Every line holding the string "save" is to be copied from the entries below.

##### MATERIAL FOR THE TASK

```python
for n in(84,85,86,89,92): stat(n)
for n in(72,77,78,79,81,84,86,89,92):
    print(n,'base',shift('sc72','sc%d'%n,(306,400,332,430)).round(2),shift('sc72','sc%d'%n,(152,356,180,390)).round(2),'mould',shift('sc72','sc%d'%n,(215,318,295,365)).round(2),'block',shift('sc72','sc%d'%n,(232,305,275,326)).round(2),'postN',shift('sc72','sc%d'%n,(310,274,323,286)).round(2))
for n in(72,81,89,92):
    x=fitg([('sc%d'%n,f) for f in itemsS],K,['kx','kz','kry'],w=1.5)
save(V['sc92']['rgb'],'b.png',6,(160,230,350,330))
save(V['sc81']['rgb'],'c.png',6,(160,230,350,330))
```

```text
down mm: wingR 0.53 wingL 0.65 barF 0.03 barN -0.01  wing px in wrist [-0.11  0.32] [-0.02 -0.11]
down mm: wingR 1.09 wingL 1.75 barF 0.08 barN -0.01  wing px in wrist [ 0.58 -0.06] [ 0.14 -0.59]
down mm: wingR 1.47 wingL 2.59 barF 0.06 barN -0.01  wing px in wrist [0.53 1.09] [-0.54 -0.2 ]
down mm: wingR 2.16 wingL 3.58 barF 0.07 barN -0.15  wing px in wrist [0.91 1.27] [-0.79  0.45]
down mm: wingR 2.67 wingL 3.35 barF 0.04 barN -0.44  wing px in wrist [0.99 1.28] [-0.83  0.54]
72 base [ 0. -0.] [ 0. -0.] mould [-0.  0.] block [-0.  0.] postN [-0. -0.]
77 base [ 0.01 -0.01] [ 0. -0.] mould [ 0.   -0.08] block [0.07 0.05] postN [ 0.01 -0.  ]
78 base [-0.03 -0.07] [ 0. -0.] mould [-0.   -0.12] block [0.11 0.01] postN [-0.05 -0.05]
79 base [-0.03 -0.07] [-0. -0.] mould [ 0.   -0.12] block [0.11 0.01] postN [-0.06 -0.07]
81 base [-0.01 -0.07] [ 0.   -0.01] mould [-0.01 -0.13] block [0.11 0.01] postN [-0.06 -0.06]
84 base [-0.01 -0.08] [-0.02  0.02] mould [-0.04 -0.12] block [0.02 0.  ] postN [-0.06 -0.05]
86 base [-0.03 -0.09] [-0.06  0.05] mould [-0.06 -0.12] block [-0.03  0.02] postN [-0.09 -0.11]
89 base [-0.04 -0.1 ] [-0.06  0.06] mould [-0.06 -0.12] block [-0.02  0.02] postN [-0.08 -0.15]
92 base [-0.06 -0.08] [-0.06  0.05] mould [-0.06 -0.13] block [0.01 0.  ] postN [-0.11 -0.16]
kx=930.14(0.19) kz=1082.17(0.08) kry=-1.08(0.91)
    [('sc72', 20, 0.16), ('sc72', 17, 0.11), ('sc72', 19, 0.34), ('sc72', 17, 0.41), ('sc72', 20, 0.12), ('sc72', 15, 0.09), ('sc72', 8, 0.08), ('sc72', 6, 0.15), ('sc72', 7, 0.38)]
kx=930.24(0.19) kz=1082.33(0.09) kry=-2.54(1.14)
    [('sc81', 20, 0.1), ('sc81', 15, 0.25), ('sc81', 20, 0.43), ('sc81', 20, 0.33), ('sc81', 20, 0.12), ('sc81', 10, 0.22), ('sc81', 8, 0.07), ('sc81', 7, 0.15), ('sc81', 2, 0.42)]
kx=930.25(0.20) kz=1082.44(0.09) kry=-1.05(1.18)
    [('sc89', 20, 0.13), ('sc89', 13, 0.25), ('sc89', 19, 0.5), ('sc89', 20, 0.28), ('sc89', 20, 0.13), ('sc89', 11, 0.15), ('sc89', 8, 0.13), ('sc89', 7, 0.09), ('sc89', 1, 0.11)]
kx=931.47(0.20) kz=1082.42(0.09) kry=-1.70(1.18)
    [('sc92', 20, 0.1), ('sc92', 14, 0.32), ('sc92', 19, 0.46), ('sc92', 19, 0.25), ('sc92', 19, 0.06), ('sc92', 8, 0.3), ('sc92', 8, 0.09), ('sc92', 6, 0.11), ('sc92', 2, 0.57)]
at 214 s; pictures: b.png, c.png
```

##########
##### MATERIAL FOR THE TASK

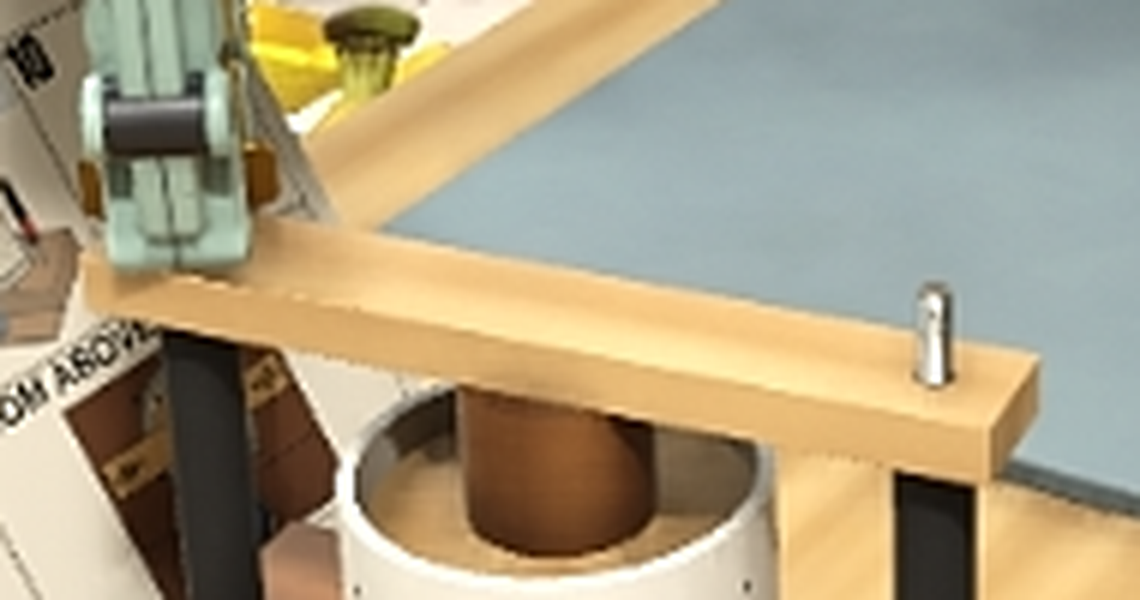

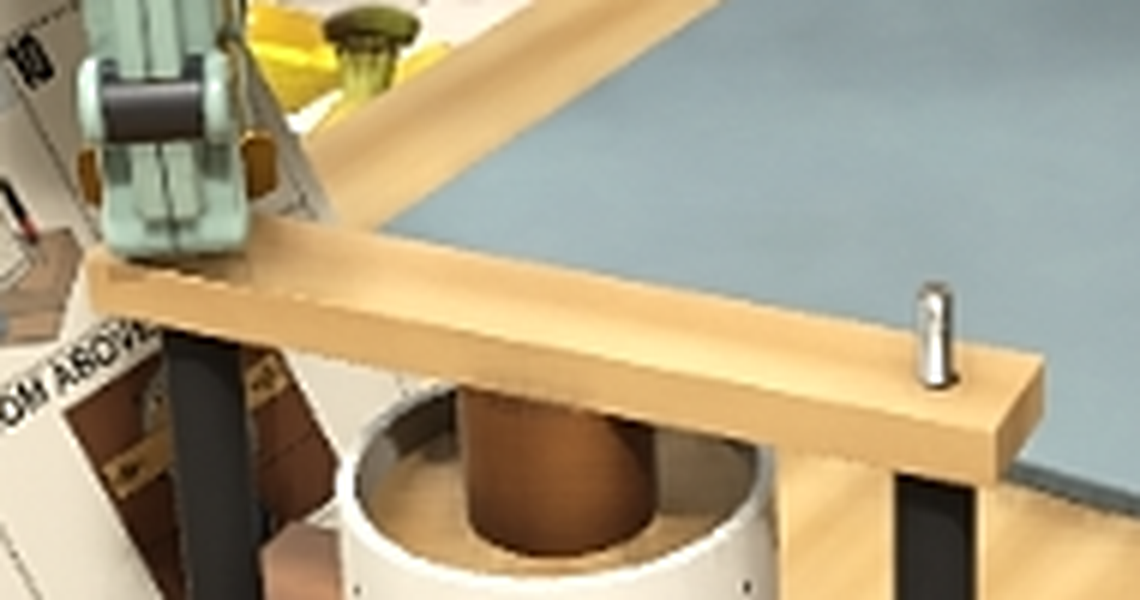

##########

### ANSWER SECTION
save(V['sc92']['rgb'],'b.png',6,(160,230,350,330))
save(V['sc81']['rgb'],'c.png',6,(160,230,350,330))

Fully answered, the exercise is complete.